Calculating Mass Fractions of a Hydrogen and Oxygen Gas Mixture Pre Ignition

Question

I am trying to calculate mass fractions of a Hydrogen Oxygen gas mixture as a function of equivalence ratio before ignition. My work is the following:

Equivalence Ratio: $$\phi=\frac{FA}{FA_s}=\frac{\frac{m_f}{m_{air}}}{\frac{m_{fs}}{m_{air,s}}}=\frac{\frac{n_f}{n_{air}}}{\frac{n_{fs}}{n_{air,s}}}$$

Where $FA$ is the fuel to air ratio and a subscript $s$ stands for the stoichiometric reaction.

The balanced combustion reaction equation (assuming a perfectly stoichiometric mixture) is:

$$2H_2+1O_2\rightarrow2H_2O$$

Thus, $n_{fs} = 2$ and $n_{air,s}=1$. Now, when I write the mass fractions as a function of equivalence ratio, my work is:

$$y_{O_2}=\frac{m_{air}}{m_f+m_{air}}=\frac{1}{FA+1}=\frac{1}{\phi\frac{n_{fs}}{n_{air,s}}+1}=\frac{n_{air,s}}{\phi n_{fs}+n_{air,s}}=\frac{1}{2\phi+1}$$

By a similar calculation:

$$y_{H_2}=\frac{n_{fs}\phi}{n_{fs}\phi+n_{air,s}}=\frac{2\phi}{2\phi+1}$$

A quick check that should be true reveals that $y_{H_2}+y_{O_2}=1$

The reason I am asking about this calculation is that I did this calculation for a previous project and the results the class said was correct was the reverse (i.e. the expression with $\phi$ in the numerator was for $y_{O_2}$ not $y_{H_2}$. Is there something I did wrong/did I calculate them the wrong way round?

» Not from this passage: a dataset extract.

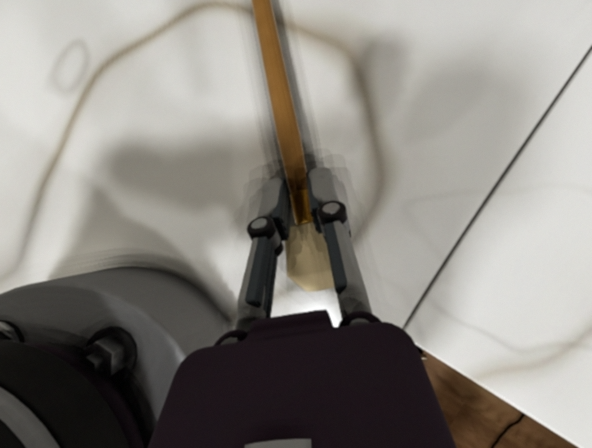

The code I am basing my previous work off of (written in MATLAB) is:

        yO =  32/(4*phi+32);   
        yH =  4*phi/(4*phi+32);

The 32 crops up because the molar mass of $O_2$ was in the expression for some reason and I have not been able to figure out exactly how the above code expressions were derived. I just know they gave results that were marked correct for the class I did this for.

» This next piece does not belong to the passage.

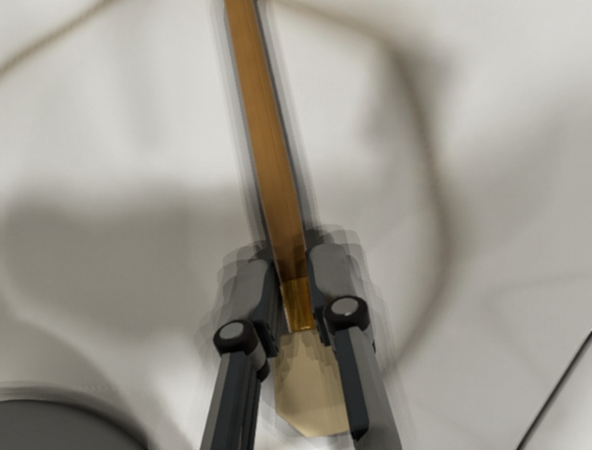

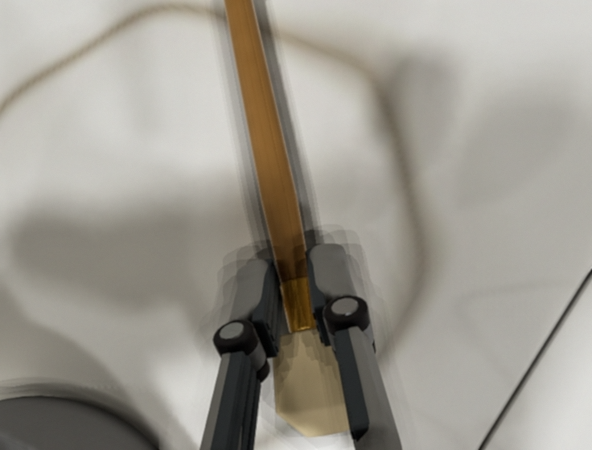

EDIT: I have figured out the source of my confusion. The statement

$$\phi=\frac{FA}{FA_s}=\frac{\frac{m_f}{m_{air}}}{\frac{m_{fs}}{m_{air,s}}}=\frac{\frac{n_f}{n_{air}}}{\frac{n_{fs}}{n_{air,s}}}$$

is true by itself, but this does not mean that $FA_s=\frac{n_{fs}}{n_{air,s}}$! I made this assumption in my head after I canceled out the molar masses used to transform the masses into moles.

The correct expressions are: $$y_{O_2} = \frac{n_{o,s}M_O}{\phi n_{f,s}{M_f}+n_{o,s}M_O}$$

and

$$y_{H_2} = \frac{\phi n_{f,s}M_f}{\phi n_{f,s}{M_f}+n_{O,s}M_O}$$

Answer 1

The derivation has a mistake in setting $FA = \phi n_{fs}/n_{O2s}$. Here is the correction. For simplicity, I use $F$ rather than $FA$, $m_O$ and $n_O$ as the mass and moles, respectively, for O$_2$, and a $\star$ for stoichiometric. I use the term $\omega$ for mass fraction and $M$ (capital M) for molar mass.

$$ \phi \equiv \frac{F}{F_s} = \frac{m_f/m_O}{m^\star_f/m^\star_O} $$

$$ \omega_O \equiv \frac{m_O}{m_f + m_O} = \frac{1}{F + 1} $$

$$ F = \phi\ F_s = \phi\ \frac{m^\star_f}{m^\star_O} = \phi\ \frac{n^\star_f\ M_f}{n^\star_O\ M_O}$$

For the given reaction, $n^\star_f = 2$ and $n^\star_O = 1$. Therefore

$$ \omega_O = \frac{1}{2\phi M_{f/O} + 1} $$

where $M_{f/O}$ is the ratio of molar mass of fuel (H$_2$) to oxygen O$_2$.

The expression for $\omega_f$ is found from a mass balance $\omega_O + \omega_f = 1$.